Because, I suppose, I can't not.

As the painfully shy middle child in a boisterous family, I was always interrupted, and so, wanting my voice to be heard, I retreated to my room and wrote stories. I told the page all about school that day, or a friend who was mean, or the science teacher I had a secret crush on. I'd write my unspoken rebuttals to bullies who teased me because of my headgear, or roasts of the awful popular girls who stole my diary and divulged my crush to the whole science class. I wrote stories where things happened that I was afraid to execute in real life.

I've written some form of fiction every day since I was nine years old. It was always there, like the best kind of best friend: it helped me through bad times and reflected my happiness in good times.

Until one day, three years ago. It was May 1st 2003, the day Mr. Bush landed on the aircraft carrier and declared the war a mission accomplished. I remember this because I shouted at the TV: "Yeah right," then got in the shower, to get ready for a blind date. When I emerged, my laptop was gone.

I remember coming out in my towel and looking at my desk -- stark, naked, the oak wood showing instead of my computer. The immediate shiver up my spine; how terribly underdressed I suddenly felt. After the police arrived and searched the place for the robber, I realized he or she had taken the carrying case as well -- the carrying case that held all my backup disks, full of work. Two whole novels no one has ever seen, the ten screenplays, a collection of poetry.

For a year after that I cried at least once a day. I felt as though I had lost my mind, and in so many ways I had. I still held out hope I would find it. I trolled downtown pawn shops every weekend, searching, and had crazy nighttime dreams that the robber might read one of the novels on the computer and realize what he or she had stolen and maybe return it with a simple note like: "Sorry, I had no idea what this must have meant to you. Here ya go. P.S.: nice job! Overall good stories, but the humor felt a little forced in places."

Sometimes, even now, I'll walk somewhere and stop, recalling a phrase or a sentence that sounds familiar. I smile as if seeing an old friend for the first time in years, and run to write it down because I know it's from the old laptop, my own mind.

I was most troubled by what the robbery meant. Sure, perhaps it was a random act of violation, but I assumed there was more to it: was God telling me to stop writing? To give up? To move on to something else? Or was this another hoop to jump through, to triumph over?

If He was telling me to give up, I didn't listen -- couldn't listen. Eventually, I started to write again, on legal pads. For a long time, I couldn't bring myself to buy another computer because it felt like a betrayal of the old one.

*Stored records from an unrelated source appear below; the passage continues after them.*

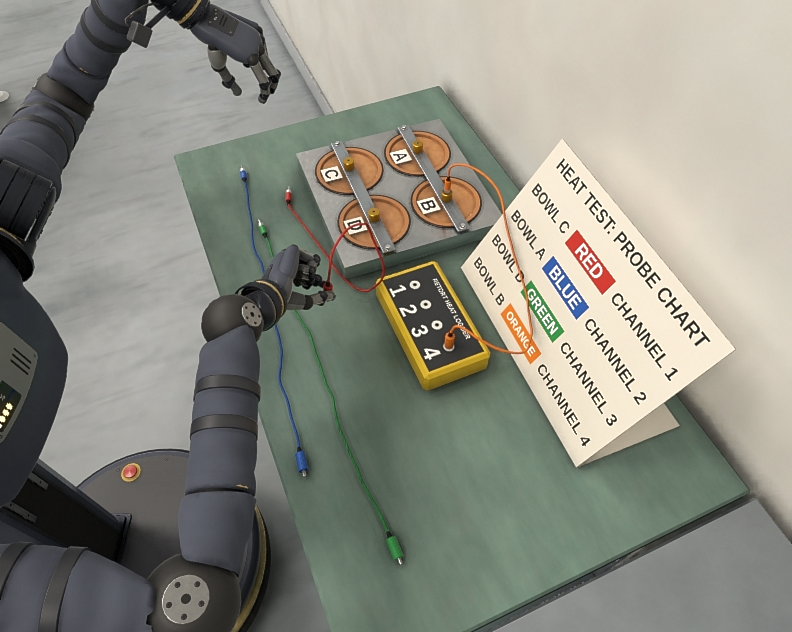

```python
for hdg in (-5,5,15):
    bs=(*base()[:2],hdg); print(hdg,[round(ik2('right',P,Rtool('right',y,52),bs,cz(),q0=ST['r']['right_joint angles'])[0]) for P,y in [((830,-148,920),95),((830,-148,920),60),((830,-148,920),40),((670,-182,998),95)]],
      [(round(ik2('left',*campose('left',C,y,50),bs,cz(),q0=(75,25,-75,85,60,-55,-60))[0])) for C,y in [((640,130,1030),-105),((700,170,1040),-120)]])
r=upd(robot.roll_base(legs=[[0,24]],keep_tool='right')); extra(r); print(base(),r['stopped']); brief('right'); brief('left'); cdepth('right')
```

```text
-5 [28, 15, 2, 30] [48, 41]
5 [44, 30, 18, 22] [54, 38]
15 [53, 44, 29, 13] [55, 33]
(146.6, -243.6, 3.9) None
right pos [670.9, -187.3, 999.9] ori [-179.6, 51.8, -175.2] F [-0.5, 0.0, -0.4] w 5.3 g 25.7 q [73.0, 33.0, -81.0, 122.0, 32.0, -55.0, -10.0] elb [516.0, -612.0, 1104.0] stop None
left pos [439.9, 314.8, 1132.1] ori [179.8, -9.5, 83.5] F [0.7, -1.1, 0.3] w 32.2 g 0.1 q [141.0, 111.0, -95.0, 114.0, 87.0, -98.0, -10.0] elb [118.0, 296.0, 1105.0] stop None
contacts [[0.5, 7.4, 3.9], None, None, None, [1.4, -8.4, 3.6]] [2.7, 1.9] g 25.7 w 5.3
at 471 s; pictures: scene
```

Why did I do it then? Why and how did I restart when all was lost? Why keep doing it?

I've tried to stop, about a thousand times. But there's always something bringing me back: another story that begs to be told, a character screaming in my head. I've tried to refocus -- tried to return to my second love, teaching -- but none of it satisfies me as much as the act of telling a story.

When the writing's flowing out of me, even though it's a laborious process, I can feel my chest untense. It's not a hobby, or even a career. It's my way of life. Literally, my way of living. It's all I'm trained to do, all I want to be doing when all is said and done.

So I enter the acceptance phase of my grief, in which I sit up on the cold tile floor, then stand -- one leg, then the other -- my legs weak at first, and walk back to my desk to get ready for another day of work. An opportunity, I suppose, to create something out of nothing.

But first I practice my author photo in the mirror. For hope's sake.